Image: Stella Brennan, The Middle Landscape, installation view, Starkwhite, Auckland, NZ

9/15 posts


Here is our third suite of posts on the upside to the recession. (You can read our first post here.) They come from Ben Plumbly, the art director of a new Auckland-based auction house, and the editors of Art Asia Pacific, a magazine dedicated to contemporary visual culture from Asia, the Middle East and Pacific since 1993.

Ben Plumbly:
A weaker economy creates opportunity. For an auction house? Always lurking behind every auctioneer's shoulder are the creeping twin pressures of higher volume (more pictures) and lower clearance rates (less sales); surely the death knell for any new and under-resourced auction business. That will be them now... But wait. Greater discretion, improved value judgements, a shedding of speculators, re-growth, maturation, opportunity - all resultant emerging factors that ensure a healthier and more robust market and which are becoming discernible among the many new collectors entering the marketplace, tantalized by recessionary bargains, be they real or imagined. Now we've just got to get through this. How? More tightly-focused, edited catalogues to stimulate the market and put it under less pressure. It can only absorb so much right now. Below that thin layer of buyers in this country is air; miss them and that's it.
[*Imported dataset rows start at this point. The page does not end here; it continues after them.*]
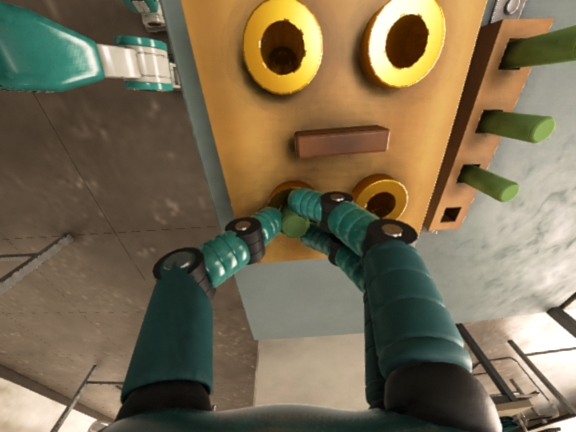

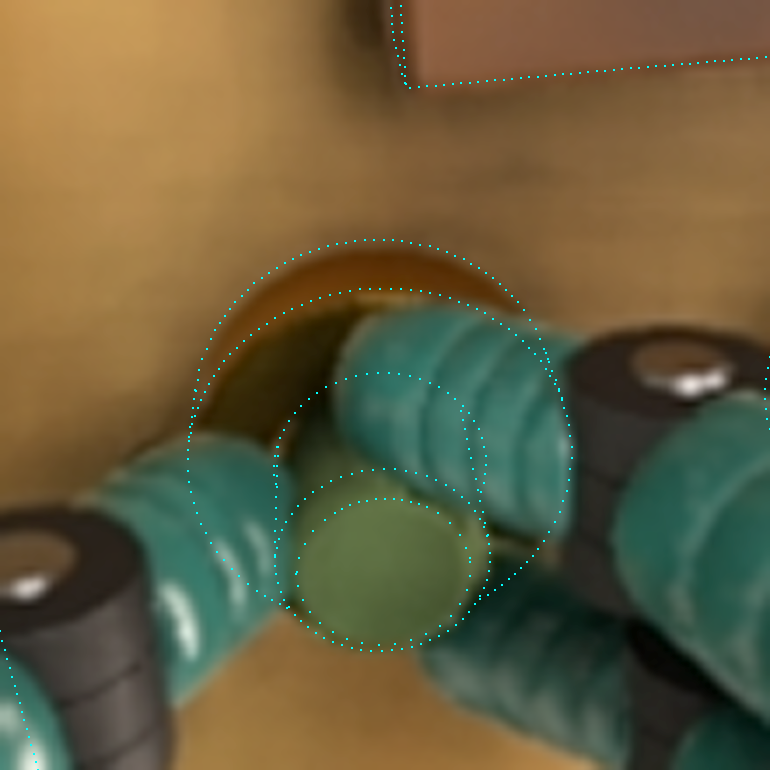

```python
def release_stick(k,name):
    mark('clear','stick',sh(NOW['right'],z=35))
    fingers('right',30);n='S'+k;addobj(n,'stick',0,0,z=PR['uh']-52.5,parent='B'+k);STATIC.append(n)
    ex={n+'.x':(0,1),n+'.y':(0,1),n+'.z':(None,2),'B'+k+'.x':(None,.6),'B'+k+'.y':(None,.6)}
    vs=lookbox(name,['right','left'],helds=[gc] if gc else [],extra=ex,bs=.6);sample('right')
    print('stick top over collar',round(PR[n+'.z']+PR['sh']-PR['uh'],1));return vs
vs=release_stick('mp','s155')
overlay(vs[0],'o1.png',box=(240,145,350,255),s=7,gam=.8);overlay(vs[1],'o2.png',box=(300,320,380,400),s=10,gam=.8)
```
Work harder. Encourage, nurture, stimulate, promote, facilitate. And reserves. Did I mention reserves...
Ben Plumbly is the Director Art, ART+OBJECT, a new Auckland auction house launched in 2007

Art Asia Pacific Editors:
Less money means, for many galleries, fewer shows in the season. Shows being up for twelve weeks instead of five is a good thing for a harried magazine editor. You are on top of cocktail conversation, you can forget to see a show multiple times and still see it, and if you're publishing a review you can very tidily hide the fact that it took an absolute age to edit and was full of rewrites and dreadful problems, because the show's still open, so you can still be on top of things.
William Pym, Managing Editor, Art Asia Pacific

The potency and fun of gossip has been enriched, along with better articles pitched by freelance writers who are looking to consolidate their sources of income.
Ashley Rawlings, Features Editor, Art Asia Pacific

Good times for cities not in financial turmoil: One thing I was struck by in the last week in Israel, where, granted, the recession doesn't seem to have had a huge effect on the art world, was a lack of cynicism. Everyone just wanted to show off their artists, the artwork and their (often new) spaces. Momentum seemed to be building there, not dwindling.
HG Masters, Editor-at-Large and Almanac Editor, Art Asia Pacific

At least during the first few months when people were really holding onto their wallets-- collectors started showing more interest and and buying lesser sought (and therefore more reasonably priced) art, such as art from countries in Southeast Asia. And that's great, because there is definitely very exciting art coming out of these places.
Hanae Ko, Assistant editor, Art Asia Pacific

Back to basics: Less predatory-type gallerists on the scene jockeying for coverage on themselves, or their gallery, and not the artists. And for those gallerists still standing, they actually take the time to speak about the art versus who bought it.
Elaine W. Ng, Editor/Publisher, Art Asia Pacific

And a final note from the senior editor: A financial shock is a great time for an art editor to reassess the nature of money, and the nature of value in art, as well as in life. When a hyped-up world, or financial system, collapses, the eye turns instinctively towards what has fallen the furthest, from the heights. A bout of schadenfreude is appropriate at times like these, often as a way of reinforcing long-held suspicions. By fall 2009, it is evident that this crash did not teach the right people enough right lessons. The seeds of more bubbles have only lain dormant for a year, and are about to sprout again. Much of the world is run by people who care only about money.
Don Cohn, Senior Editor, Art Asia Pacific

Thursday, September 17, 2009

9/15 posts


Here is our second suite of posts from people in the art world on the upside of the recession. (You can read the background to the posts here.)

Magnus Renfrew:
1. The focus has shifted away from being so much about investment to more about collecting.
2. As the traditional centres of New York and London have not been so buoyant recently, galleries are looking to expand into new markets and as a result are looking to engage pro-actively with Asia in the long-term. Hong Kong located at the centre of Asia, with its beneficial tax status (0% on import and export of art) is the natural market hub for the region.
Magnus Renfrew is the director of ART HK, the international art fair of Hong Kong

Art Patron (anonymous)
Patrons love to help public galleries with acquisitions and many of us work with them - sometimes individually, sometimes in patron/collector groups attached to particular galleries. The thrill of purchasing an artwork for a gallery, or donating one, is exceeded only by the pleasure gained when it is seen in a gallery, weaving its magic on viewers. But sometimes patrons can be forgiven for wondering what happens to works acquired for collections as they disappear into the climate-controlled coffers of galleries, rarely surfacing to see the light of day.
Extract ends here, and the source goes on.